Besides its relevance to maintenance of vertical habitat, predator/prey interactions and migratory behavior, the rate of thecosome pteropod sinking is biogeochemically important as shells from dead thecosome sink to the deep ocean and dissolve in high pressure, contributing an estimated 12–13% of the carbonate flux globally (Berner and Honjo, 1981; Tsurumi et al., 2005) and greater than 50% of the carbonate flux in the Southern Ocean (Hunt et al., 2008). The sinking rates measured here, although likely slower than that of dead or empty shells, give insight into how shell size may affect carbon flux rate. These findings may be important as we seek to understand changes to flux due to anthropogenic forcings. Using time series observations, shifts in planktonic community composition, including pole-ward movement of centers of abundance have been demonstrated (Southward et al., 1995; Oviatt, 2004; Mackas et al., 2007) including in pteropods (Beaugrand et al., 2012). Due to basic thermodynamic principles, warmer conditions tend to be more favorable for smaller species and smaller individuals within a species (Berger, 1978; Berner and Honjo, 1981; Almogi-Labin et al., 1988; Fabry, 1990; Fabry and Deuser, 1991; Daufresne et al., 2009). Not only do smaller individuals carry less carbonate to depth, but our results demonstrate that they also sink slower, providing a greater window of time for dissolution effects to reduce the vertical extent of their carbonate export. Thus, changes in the species or size class composition could reduce both the amount and depth of calcium carbonate export. Ocean acidification, which degrades fragile aragonite shells and reduces calcification, may additionally alter these sinking rates, as well as pteropod swimming and sinking behavior, in the future (Sabine et al., 2004; Manno et al., 2010; Orr, 2011; Chang and Yen, 2012; Comeau et al., 2012; Adhikari et al., 2016; Murphy et al., 2016; Bergan et al., 2017; Bednaršek et al., 2019).

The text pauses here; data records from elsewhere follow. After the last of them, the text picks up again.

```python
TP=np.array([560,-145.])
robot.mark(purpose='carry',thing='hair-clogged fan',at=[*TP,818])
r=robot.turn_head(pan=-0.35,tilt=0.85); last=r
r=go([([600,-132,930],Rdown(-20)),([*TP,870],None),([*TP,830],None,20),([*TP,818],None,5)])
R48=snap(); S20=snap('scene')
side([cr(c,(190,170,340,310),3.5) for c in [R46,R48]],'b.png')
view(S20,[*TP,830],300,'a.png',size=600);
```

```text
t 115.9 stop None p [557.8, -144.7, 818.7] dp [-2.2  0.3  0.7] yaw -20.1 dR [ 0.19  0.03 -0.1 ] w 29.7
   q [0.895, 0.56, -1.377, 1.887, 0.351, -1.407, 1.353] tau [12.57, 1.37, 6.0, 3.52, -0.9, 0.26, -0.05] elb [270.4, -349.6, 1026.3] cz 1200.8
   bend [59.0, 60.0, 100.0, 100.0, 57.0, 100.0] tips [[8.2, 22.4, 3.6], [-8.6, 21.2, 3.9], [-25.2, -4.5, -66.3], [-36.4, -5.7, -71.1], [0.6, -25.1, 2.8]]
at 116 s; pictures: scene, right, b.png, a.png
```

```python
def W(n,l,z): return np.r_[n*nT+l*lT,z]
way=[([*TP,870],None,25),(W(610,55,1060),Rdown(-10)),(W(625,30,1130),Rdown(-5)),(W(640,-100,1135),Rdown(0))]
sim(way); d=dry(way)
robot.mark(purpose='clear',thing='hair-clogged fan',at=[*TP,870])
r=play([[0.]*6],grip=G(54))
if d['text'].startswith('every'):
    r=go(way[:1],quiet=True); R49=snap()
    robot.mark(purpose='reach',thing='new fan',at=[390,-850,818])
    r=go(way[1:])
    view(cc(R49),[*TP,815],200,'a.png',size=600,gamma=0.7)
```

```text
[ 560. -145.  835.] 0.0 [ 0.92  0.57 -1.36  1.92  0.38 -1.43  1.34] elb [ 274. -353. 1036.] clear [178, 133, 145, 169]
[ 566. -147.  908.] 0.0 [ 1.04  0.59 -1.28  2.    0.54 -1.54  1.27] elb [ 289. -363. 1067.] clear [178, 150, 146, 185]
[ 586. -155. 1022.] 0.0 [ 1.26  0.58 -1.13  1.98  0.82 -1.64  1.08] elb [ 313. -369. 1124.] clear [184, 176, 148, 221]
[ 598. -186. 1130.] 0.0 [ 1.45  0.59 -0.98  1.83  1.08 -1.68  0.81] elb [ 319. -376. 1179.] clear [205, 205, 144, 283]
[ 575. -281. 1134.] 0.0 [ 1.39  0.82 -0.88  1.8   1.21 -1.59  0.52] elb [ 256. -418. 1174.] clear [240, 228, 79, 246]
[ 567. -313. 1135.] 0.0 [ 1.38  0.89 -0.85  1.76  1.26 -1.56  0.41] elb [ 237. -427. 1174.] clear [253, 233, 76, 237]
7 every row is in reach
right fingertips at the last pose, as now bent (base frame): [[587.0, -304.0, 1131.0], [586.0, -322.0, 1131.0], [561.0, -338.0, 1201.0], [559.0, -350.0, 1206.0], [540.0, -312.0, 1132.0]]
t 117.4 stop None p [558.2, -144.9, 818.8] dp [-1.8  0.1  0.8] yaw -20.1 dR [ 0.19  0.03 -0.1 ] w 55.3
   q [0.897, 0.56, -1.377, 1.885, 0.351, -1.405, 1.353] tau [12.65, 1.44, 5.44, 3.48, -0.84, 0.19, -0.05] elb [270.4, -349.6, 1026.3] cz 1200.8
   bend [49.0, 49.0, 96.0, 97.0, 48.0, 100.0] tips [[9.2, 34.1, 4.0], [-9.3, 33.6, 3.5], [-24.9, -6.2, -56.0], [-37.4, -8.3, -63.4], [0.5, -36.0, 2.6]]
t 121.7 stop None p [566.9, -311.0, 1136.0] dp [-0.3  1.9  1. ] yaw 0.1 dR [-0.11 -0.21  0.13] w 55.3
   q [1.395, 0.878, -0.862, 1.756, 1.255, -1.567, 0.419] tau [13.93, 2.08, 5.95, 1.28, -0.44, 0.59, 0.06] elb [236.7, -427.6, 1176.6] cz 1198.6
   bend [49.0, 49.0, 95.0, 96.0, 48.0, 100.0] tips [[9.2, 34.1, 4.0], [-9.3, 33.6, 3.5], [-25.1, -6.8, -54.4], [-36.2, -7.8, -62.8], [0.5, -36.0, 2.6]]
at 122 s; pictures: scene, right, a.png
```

Body length has previously been analyzed as a predictor for vertical migration extent based on the idea that migration is a balance between the energetics of swimming and the ability of an individual to hide from visual predators. These constraints both scale with size, but in opposite directions. Consequently, it has been demonstrated that there is a U-shaped curve to the extent of vertical migration for copepods in the California current (Ohman and Romagnan, 2016), with both longer and shorter individuals having small migrations, and intermediate sized organisms migrating the most. Longer individuals in the study by Ohman and Romagnan (2016) had a deeper overall habitat, while shorter individuals were present higher in the water column. Our dataset has substantially less sampling, however, the preferred depth habitat patterns are consistent with these previous findings. Longer species > 7 mm tended to have deeper distributions (C. atlantica, D. trispinosa, Pneumoderma atlantica), while smaller species < 3 mm (H. inflatus, L. bulimoides) are found abundantly in the upper water column (Supplementary Figure S4A). However, the vertical extent of migration patterns of the pteropods analyzed here do not have the same U-shaped curve, with some of the smaller species having long migrations (H. inflatus; 200 m) and one of the larger species having the shortest migration (C. clava; 50 m). This suggests that for pteropods there are factors other than length driving migratory behavior. It is very likely that for the negatively buoyant pteropods shell morphology and mass play a bigger role than for the neutrally buoyant copepods. For example, Creseis clava, although quite long, is substantially less heavy than similarly sized individuals of other species owing to its needle like morphology, while H. inflatus is known to have a thinner and lighter shell than similarly sized Creseis species (Lalli and Gilmer, 1989).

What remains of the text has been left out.